A bolsa brasileira voltou a bater recorde nesta terça-feira (3) e se aproximou da marca inédita de 186 mil pontos. O dólar teve leve recuo e fechou praticamente estável, em um dia marcado por otimismo no mercado financeiro.
O índice Ibovespa, da B3, encerrou o pregão aos 185.674 pontos, com alta de 1,58%. A principal razão pela impulsão do desempenho veio atrasvés das ações de mineradoras. Além disso, houve sinalização positiva do Banco Central para o corte da taxa de juros.
A expectativa de redução dos juros foi reforçada pela ata da última reunião do Comitê de Política Monetária (Copom), divulgada nesta terça. O documento aumentou a confiança dos investidores no cenário econômico.
No mercado de câmbio, o dólar comercial apresentou maior volatilidade ao longo do dia. Após queda mais forte pela manhã, a moeda norte-americana fechou vendida a R$ 5,25, com recuo de 0,15%. Em 2026, o dólar acumula queda de 4,38%.

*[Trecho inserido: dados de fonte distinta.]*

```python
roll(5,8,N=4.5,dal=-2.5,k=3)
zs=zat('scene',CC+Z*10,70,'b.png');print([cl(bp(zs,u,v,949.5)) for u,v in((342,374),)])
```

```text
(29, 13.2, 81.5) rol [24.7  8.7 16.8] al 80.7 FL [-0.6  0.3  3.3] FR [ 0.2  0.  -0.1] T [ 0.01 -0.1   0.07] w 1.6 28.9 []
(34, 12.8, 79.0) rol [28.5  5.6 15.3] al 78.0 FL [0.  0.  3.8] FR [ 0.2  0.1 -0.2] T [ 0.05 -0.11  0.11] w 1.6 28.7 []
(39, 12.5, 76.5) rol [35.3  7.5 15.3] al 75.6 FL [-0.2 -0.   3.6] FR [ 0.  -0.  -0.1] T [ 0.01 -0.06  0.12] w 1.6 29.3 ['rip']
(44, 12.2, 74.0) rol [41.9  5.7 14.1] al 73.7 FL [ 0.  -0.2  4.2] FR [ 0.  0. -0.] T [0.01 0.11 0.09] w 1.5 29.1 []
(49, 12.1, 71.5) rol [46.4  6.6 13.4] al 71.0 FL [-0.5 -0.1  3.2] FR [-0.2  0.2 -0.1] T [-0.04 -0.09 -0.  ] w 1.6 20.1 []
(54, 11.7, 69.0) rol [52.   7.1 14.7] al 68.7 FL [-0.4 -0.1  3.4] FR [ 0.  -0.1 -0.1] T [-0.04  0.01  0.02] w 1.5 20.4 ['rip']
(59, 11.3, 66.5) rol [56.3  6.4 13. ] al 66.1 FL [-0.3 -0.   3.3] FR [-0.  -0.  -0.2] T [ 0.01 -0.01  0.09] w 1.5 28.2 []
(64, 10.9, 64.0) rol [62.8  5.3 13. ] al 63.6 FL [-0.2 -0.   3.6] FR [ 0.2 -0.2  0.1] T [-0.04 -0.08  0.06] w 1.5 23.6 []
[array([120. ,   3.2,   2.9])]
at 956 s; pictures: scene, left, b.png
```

Na mínima do dia, por volta das 11h30, a cotação chegou a R$ 5,20. No entanto, durante a tarde, a moeda perdeu força diante da redução do otimismo no mercado externo e de especulações sobre a composição da futura diretoria do Banco Central.
Mais cedo, em entrevista a uma rádio, o ministro da Fazenda, Fernando Haddad, afirmou que encaminhou ao presidente Luiz Inácio Lula da Silva indicações para cargos no BC. Entre os nomes estão o economista Guilherme Mello, para a Diretoria de Política Econômica, e o professor Tiago Cavalcanti, da Fundação Getulio Vargas, para a Diretoria de Organização do Sistema Financeiro.
Guilherme Mello, secretário de Política Econômica do Ministério da Fazenda desde 2023, enfrenta resistência de parte do mercado financeiro por defender posições consideradas heterodoxas. As indicações seguem sob análise do presidente Lula, que ainda não definiu os nomes.